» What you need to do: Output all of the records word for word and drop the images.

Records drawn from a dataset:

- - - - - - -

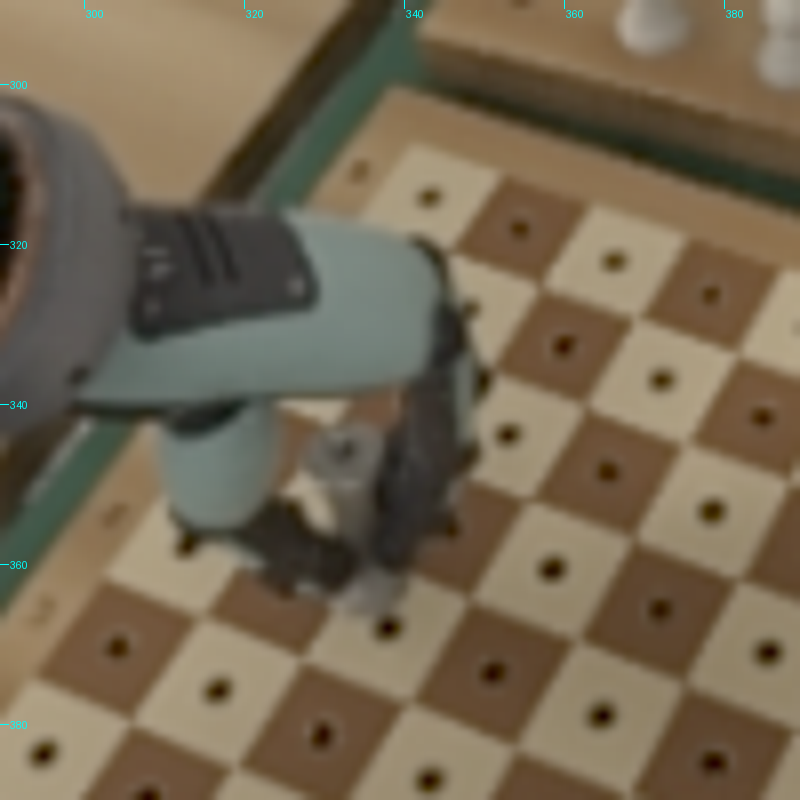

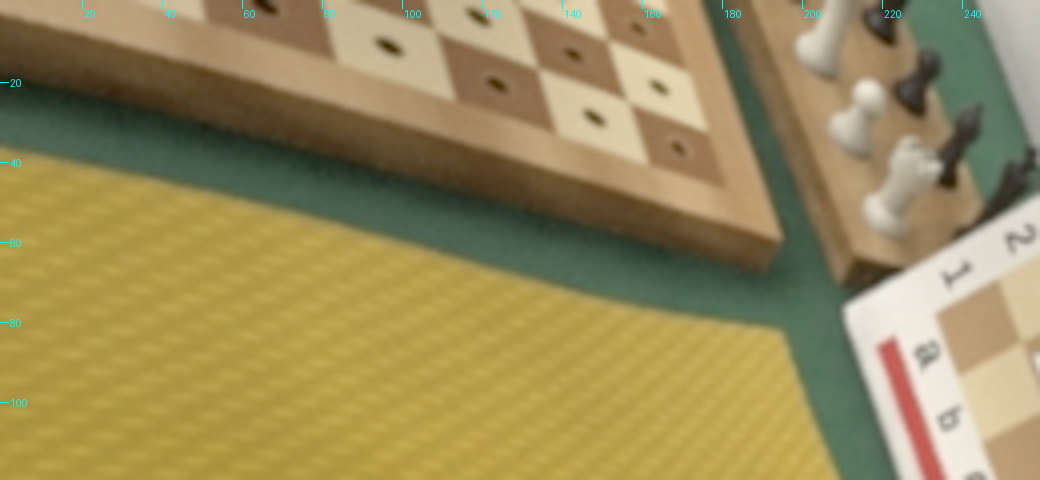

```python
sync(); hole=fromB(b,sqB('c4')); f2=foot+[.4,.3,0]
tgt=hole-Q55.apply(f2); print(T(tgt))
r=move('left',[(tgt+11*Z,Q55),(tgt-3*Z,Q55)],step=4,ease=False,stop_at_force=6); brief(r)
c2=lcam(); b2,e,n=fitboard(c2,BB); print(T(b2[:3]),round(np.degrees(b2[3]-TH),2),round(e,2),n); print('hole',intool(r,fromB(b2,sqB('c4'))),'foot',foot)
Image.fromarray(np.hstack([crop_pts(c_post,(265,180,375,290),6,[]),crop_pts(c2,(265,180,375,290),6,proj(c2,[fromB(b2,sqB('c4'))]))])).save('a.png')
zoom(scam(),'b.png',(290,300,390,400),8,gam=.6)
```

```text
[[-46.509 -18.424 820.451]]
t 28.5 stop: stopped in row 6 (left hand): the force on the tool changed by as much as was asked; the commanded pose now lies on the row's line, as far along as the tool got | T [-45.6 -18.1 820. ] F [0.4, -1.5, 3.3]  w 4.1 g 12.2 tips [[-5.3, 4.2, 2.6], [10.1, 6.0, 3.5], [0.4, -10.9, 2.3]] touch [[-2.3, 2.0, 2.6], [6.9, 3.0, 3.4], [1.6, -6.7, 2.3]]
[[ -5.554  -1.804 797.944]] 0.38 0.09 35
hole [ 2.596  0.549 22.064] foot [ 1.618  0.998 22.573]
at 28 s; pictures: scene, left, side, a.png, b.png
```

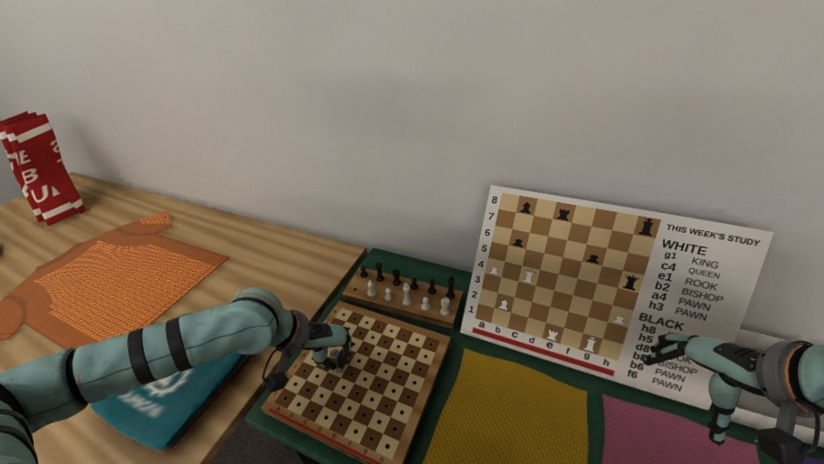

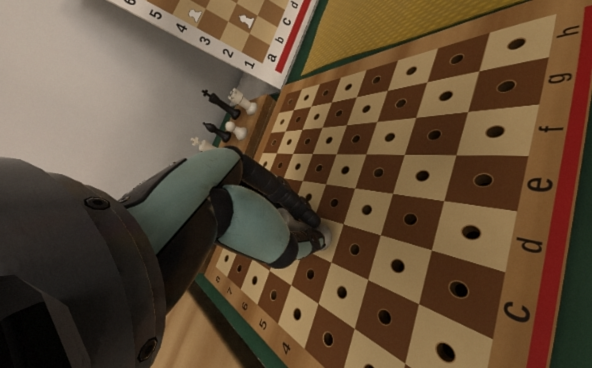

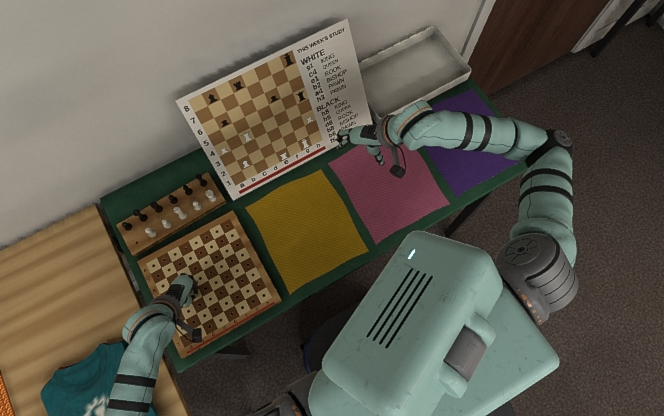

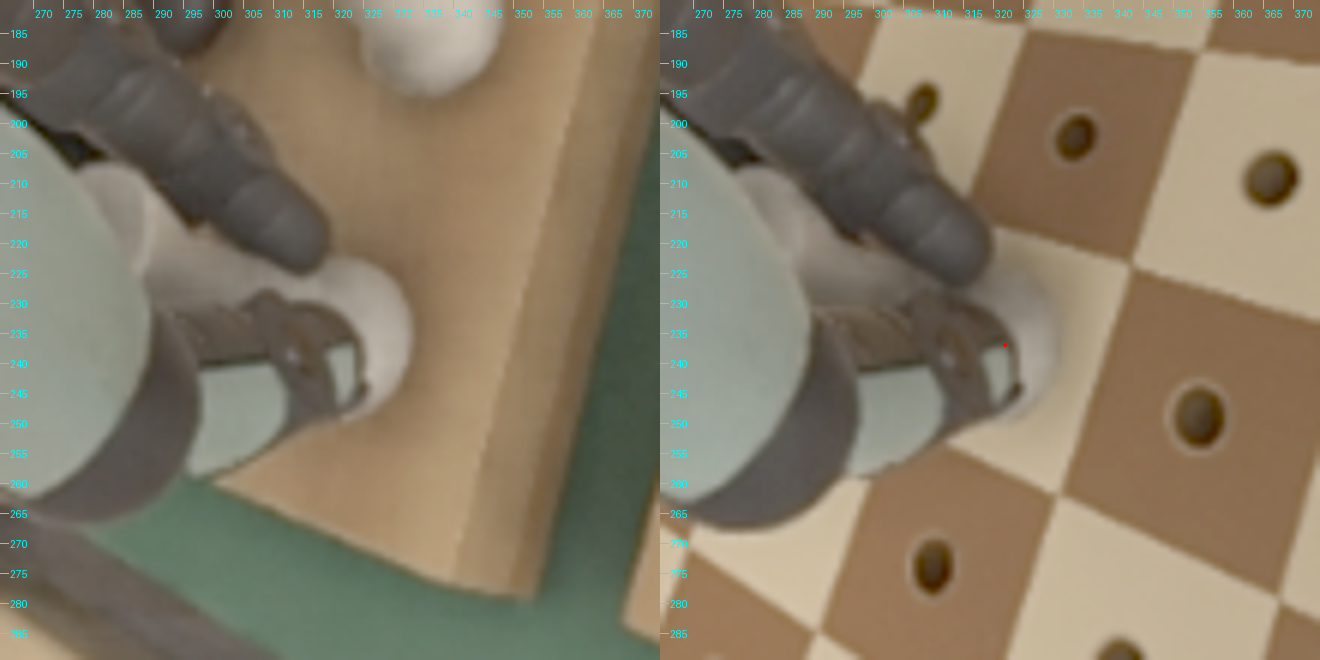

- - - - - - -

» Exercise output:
```python
sync(); hole=fromB(b,sqB('c4')); f2=foot+[.4,.3,0]
tgt=hole-Q55.apply(f2); print(T(tgt))
r=move('left',[(tgt+11*Z,Q55),(tgt-3*Z,Q55)],step=4,ease=False,stop_at_force=6); brief(r)
c2=lcam(); b2,e,n=fitboard(c2,BB); print(T(b2[:3]),round(np.degrees(b2[3]-TH),2),round(e,2),n); print('hole',intool(r,fromB(b2,sqB('c4'))),'foot',foot)
Image.fromarray(np.hstack([crop_pts(c_post,(265,180,375,290),6,[]),crop_pts(c2,(265,180,375,290),6,proj(c2,[fromB(b2,sqB('c4'))]))])).save('a.png')
zoom(scam(),'b.png',(290,300,390,400),8,gam=.6)
```

```text
[[-46.509 -18.424 820.451]]
t 28.5 stop: stopped in row 6 (left hand): the force on the tool changed by as much as was asked; the commanded pose now lies on the row's line, as far along as the tool got | T [-45.6 -18.1 820. ] F [0.4, -1.5, 3.3]  w 4.1 g 12.2 tips [[-5.3, 4.2, 2.6], [10.1, 6.0, 3.5], [0.4, -10.9, 2.3]] touch [[-2.3, 2.0, 2.6], [6.9, 3.0, 3.4], [1.6, -6.7, 2.3]]
[[ -5.554  -1.804 797.944]] 0.38 0.09 35
hole [ 2.596  0.549 22.064] foot [ 1.618  0.998 22.573]
at 28 s; pictures: scene, left, side, a.png, b.png
```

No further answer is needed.